Death was not a surprise to him. As a doctor, it was all part of the circle of life. But while he always concentrated on the positive, Dr. Peter Wilder could never fully ignore the fact that death was seated at the very same table as life.
His mother, Alice, had died five years ago, a victim of cancer. Now that death had come to rob him for a second time, though, he felt alone, despite the fact that the cemetery was crowded. His three siblings were there, along with all the friends and admirers that his father, Dr. James Wilder, had garnered over the years as a physician and Chief of Staff at Walnut River General Hospital and, toward the end, as the chairman of the board of directors. Despite the cold, gloomy January morning and the persistent snow flurries, there had been an enormous turnout to pay last respects to a man who had touched so very many lives.
Despite all of his professional obligations, James had never failed to make time for his family, was always there for all the important occasions that meant something to his sons and daughters.
Now both his mother and his father were gone, the latter leaving behind incredibly large shoes to fill.
Peter had become the patriarch. As the oldest, he would be the one to whom David and Ella and Anna would turn.
Well, maybe not Anna, he reconsidered, glancing over toward her.
They were gathered around the grave. Typically, while he, David and Ella were on one side of his father’s final resting place, Anna had positioned herself opposite them. Ten years his junior, Anna was the family’s official black sheep.
While he, David and Ella had followed their father’s footsteps, Anna’s feet had not quite fit the mold. He knew that she had tried, managing to go so far as being accepted into a medical school.
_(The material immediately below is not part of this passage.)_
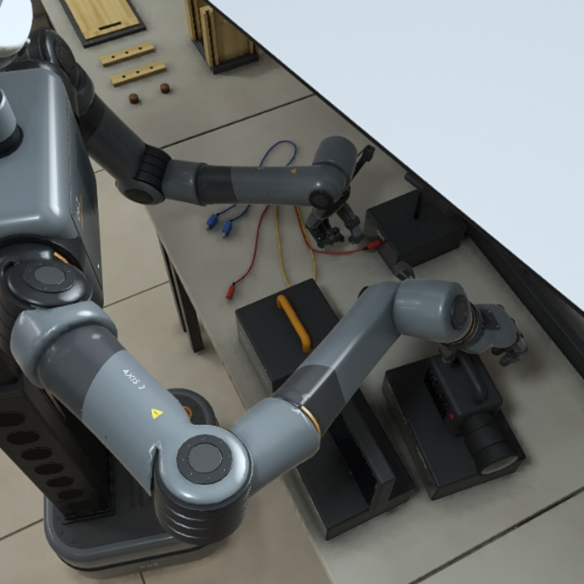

But then she’d dropped out in her freshman year.
Anna didn’t have the head for medicine, or the heart. So she had gone a different route, earning an MBA and finally finding herself when she entered the world of finance.
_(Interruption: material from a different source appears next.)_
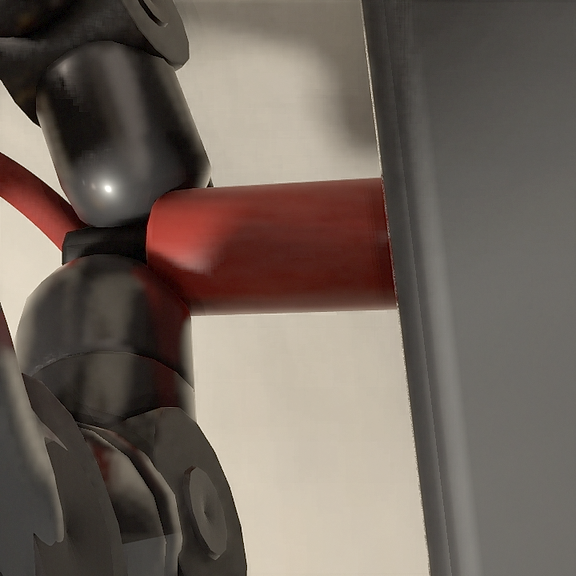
But there was an even greater reason why the rest of them considered Anna to be the black sheep. His father had been fond of referring to her as “the chosen one,” but the simple truth of it was, Anna had been a foundling, abandoned as an infant on the steps of the hospital to which the senior Wilder had dedicated his entire adult life.
Since James Wilder lived and breathed all things that concerned Walnut River General, it somehow seemed natural that he should adopt the only baby who had ever been left there.
Or so he’d heard his father say to his mother when he was trying to win her over to his decision. His mother tried, but he knew that she could never quite make herself open her heart to this child whose own parents hadn’t wanted her. Maybe because of this, because of the way his mother felt, his father had done his best to make it up to Anna. He had overcompensated.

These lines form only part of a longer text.